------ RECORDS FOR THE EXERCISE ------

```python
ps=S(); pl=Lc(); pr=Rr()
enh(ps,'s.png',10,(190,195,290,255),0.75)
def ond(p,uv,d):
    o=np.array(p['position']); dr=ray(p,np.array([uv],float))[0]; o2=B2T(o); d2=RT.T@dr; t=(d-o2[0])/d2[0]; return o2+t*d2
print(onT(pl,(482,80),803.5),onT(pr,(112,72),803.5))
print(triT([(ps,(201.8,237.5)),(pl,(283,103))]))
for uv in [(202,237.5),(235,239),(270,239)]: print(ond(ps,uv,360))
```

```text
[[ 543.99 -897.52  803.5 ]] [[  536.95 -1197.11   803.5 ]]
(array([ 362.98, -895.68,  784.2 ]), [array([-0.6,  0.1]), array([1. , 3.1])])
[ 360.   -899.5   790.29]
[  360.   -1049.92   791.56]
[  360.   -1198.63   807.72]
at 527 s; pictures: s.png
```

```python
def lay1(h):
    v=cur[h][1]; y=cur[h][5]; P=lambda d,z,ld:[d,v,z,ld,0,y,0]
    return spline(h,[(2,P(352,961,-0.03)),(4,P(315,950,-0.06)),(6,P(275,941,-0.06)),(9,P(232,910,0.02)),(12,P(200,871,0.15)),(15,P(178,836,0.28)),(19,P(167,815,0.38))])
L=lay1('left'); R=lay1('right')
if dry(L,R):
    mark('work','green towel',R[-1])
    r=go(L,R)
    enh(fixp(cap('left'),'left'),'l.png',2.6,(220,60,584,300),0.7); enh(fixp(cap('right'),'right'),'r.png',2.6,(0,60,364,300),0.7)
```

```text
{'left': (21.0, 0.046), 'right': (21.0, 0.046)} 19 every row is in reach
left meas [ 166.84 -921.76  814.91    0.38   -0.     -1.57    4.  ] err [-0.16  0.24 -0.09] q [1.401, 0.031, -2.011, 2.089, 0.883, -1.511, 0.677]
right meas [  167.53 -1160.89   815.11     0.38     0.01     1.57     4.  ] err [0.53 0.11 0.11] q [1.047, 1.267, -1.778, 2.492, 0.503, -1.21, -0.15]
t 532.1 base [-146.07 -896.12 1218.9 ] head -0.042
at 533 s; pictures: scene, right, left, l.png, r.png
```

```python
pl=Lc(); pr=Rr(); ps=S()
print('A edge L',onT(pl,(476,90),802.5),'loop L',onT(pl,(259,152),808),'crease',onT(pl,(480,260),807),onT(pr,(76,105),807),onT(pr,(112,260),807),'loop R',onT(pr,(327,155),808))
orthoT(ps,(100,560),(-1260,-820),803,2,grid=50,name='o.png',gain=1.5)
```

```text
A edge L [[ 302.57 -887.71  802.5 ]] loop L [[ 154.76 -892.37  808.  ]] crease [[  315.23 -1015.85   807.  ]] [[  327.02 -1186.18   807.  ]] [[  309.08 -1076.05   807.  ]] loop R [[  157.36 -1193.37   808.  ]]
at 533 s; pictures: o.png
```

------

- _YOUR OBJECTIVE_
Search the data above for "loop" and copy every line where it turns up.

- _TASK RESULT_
print('A edge L',onT(pl,(476,90),802.5),'loop L',onT(pl,(259,152),808),'crease',onT(pl,(480,260),807),onT(pr,(76,105),807),onT(pr,(112,260),807),'loop R',onT(pr,(327,155),808))
A edge L [[ 302.57 -887.71  802.5 ]] loop L [[ 154.76 -892.37  808.  ]] crease [[  315.23 -1015.85   807.  ]] [[  327.02 -1186.18   807.  ]] [[  309.08 -1076.05   807.  ]] loop R [[  157.36 -1193.37   808.  ]]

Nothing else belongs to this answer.